First, why is growth important for firms?
Growth is a fundamental strategic objective for most firms. Growth can deliver market power, superior resources, and scale the costs of doing business. It can also help firms buffer against unforeseen shocks, such as the Great Recession of 2008-09 and the COVID-19 pandemic. Growth is especially important for professional service firms, such as law firms, as larger firms have greater financial and reputational power that allows them to attract the best talent and most lucrative buyers.
How do you describe a deeper relationship between a supplier and buyer, and why does it matter for business growth?
A deeper relationship, or “relational embeddedness”, between a supplier and buyer involves greater levels of trust, knowledge transfer and specialized resources and routines, and can provide advantages such as efficient business transactions and higher quality products and services.
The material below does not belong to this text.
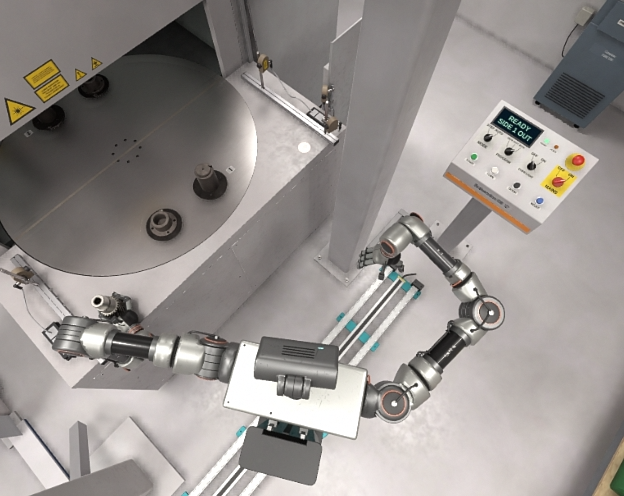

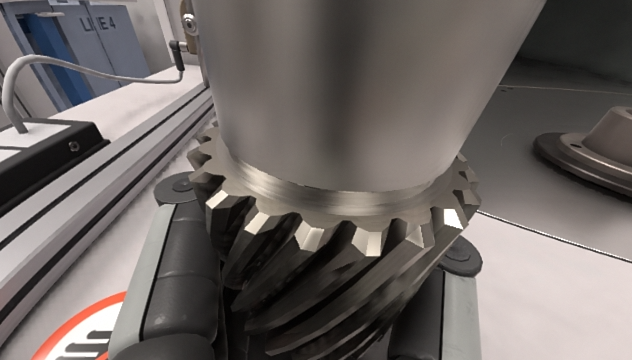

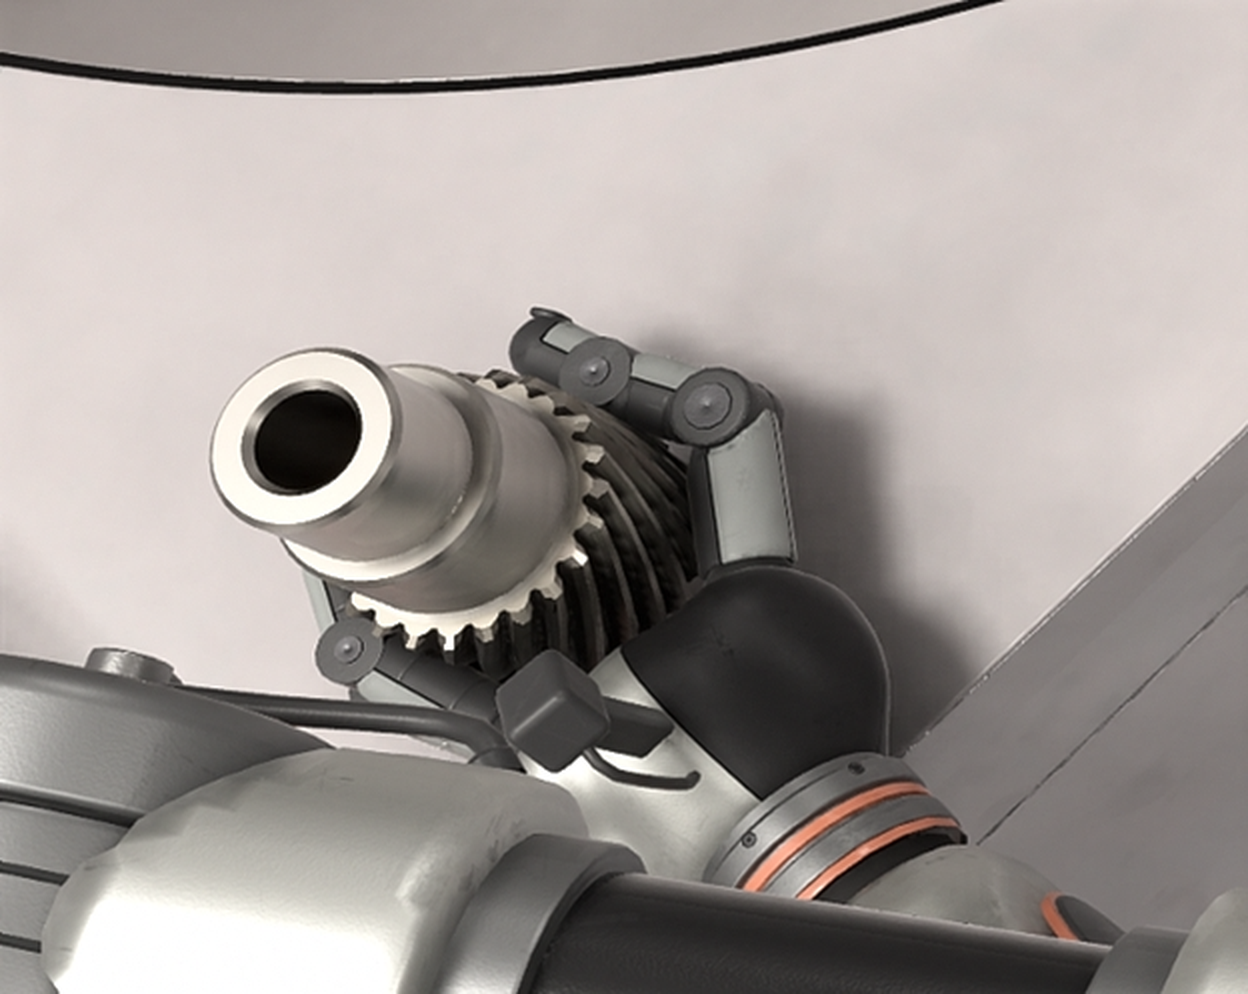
Because these drivers of value are usually applicable only to the buyer relationships in which they are developed (e.g., they are “buyer-specific”) suppliers have incentives to maintain, and invest further, in these relationships over the longer term.
In theory, when professional service firms build deeper relationships with their existing buyers, they should be able to gain higher volumes of business from them. The problem is that they may be harming their ability to capture business from new buyers. In effect, a predominant focus on existing buyers may narrow the supplier’s business opportunities mostly to what their existing buyers are willing to provide.
Strong relationships can lead to smoother business transactions and higher quality products and services (...) but may narrow a supplier’s business opportunities.
You find that focusing more deeply on relationships with existing buyers can slow supplier business growth
Yes, we find that focusing more deeply on relationships with existing buyers can slow supplier business growth. For example, if a supplier increases the proportion of business in its portfolio from existing buyers by 25%, then the following year it can suffer a 3.5% decline in the growth of its business volume, which can mean a substantial decrease in profits.
Moreover, business growth can decline further when suppliers hold specialized knowledge of their existing buyers’ business (because that knowledge cannot be used to serve new buyers) and when buyers have in-house teams that can perform the same type of work as the supplier.
On the other hand, suppliers may benefit from relational embeddedness when they can cross-sell multiple services to the same buyers and when their existing buyers commit to providing suppliers with business over the longer term. So, while there are clear risks of relational embeddedness for business growth, there are conditions that indicate suppliers can gain advantages.
Don’t be afraid to build strong relationships with clients, but be aware of the risks.
What insights would you like to share with managers and decision makers?
Similar to my previous study on client-led diversification, don’t be afraid to build strong relationships with buyers. These buyers offer a reliable stream of revenues. But, be aware of the risks of shutting out new buyers. Make sure you can offer your buyers a sufficient breadth of business in different areas and don’t seek strong relationships unless you receive credible buyer commitments of future business… otherwise you might fall foul to the “dark side” of it.